Cada uno es muy libre de acudir a la llamada de los programas de radio y televisión que quiera, pero exponer el punto de vista crítico en un entorno rendido a la pseudociencia y la superstición es tan efectivo como difundir el ateísmo en una iglesia o mezquita. Además, concede a los autodenominados periodistas del misterio la posibilidad de erigirse, como ya han hecho en algunos casos,en árbitros de un debate en el que son parte interesada. Porque ellos tienen su bando muy claro. Las principales estrellas de lo paranormal siempre se han negado en España a intervenir en debates con escépticos en entornos neutrales, en programas de radio y televisión cuyos resortes no controlan y no pueden trucar a su antojo. O se juega en su terreno o no se juega.
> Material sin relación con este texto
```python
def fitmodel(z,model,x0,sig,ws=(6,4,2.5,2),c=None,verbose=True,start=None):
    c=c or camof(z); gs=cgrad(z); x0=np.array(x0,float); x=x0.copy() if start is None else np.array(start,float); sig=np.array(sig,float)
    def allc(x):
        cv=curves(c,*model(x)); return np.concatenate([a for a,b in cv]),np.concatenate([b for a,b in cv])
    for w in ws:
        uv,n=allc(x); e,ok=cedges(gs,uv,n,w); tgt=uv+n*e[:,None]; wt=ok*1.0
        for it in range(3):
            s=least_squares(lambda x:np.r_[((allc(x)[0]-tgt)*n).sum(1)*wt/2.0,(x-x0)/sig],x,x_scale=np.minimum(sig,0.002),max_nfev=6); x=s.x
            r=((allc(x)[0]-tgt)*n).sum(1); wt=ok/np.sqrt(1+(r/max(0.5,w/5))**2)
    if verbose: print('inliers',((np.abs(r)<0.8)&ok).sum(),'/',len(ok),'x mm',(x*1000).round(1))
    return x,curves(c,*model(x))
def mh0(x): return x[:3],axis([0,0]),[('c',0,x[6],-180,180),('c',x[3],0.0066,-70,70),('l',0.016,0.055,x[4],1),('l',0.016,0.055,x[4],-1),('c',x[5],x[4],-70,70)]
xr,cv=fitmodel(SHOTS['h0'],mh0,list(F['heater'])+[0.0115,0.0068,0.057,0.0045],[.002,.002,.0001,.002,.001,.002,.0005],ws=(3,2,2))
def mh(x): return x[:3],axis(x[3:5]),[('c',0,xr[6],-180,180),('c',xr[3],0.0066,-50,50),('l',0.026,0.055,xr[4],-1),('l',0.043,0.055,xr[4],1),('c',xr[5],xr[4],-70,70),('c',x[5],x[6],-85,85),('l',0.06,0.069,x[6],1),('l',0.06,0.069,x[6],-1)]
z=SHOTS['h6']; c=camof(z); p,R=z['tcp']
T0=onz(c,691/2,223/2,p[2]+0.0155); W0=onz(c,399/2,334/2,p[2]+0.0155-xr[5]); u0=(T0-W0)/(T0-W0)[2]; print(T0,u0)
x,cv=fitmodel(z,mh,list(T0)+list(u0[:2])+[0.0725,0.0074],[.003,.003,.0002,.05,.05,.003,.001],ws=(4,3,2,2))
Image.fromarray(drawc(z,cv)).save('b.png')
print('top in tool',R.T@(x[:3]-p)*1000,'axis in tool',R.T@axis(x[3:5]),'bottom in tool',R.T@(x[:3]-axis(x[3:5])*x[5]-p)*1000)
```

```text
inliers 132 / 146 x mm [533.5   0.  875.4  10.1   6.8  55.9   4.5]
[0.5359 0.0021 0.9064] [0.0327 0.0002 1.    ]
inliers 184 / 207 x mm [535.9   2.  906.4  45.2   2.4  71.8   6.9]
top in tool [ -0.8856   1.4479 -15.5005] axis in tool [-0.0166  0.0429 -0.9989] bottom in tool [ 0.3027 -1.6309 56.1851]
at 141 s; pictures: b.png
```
Cada vez que un científico o divulgador participa en un programa dedicado a la difusión de falsos misterios, su mensaje se pudre como una manzana en contacto con otras podridas y envía un mensaje inequívoco al público: la opinión basada en las pruebas tiene el mismo valor que la del iluminado que sostiene que pronto de van a abrirse una puertas estelares en nuestro planeta o que las vacunas provocan autismo, por ejemplo, porque ambos, el escéptico y el chiflado comparten micrófono y, a veces, hasta tertulia. A ojos y oídos del público medio merecerá el mismo crédito un ufólogo que un astrobiólogo, un homeópata que un médico de verdad, un historiador que un piramidiota… Se alimenta así la idea de que todas las opiniones son igualmente respetables, de que allí donde aparece un científico diciendo algo tiene que aparecer, para equilibrar, un heterodoxo y que el público decida lo que es verdad. ¿Es eso lo que queremos?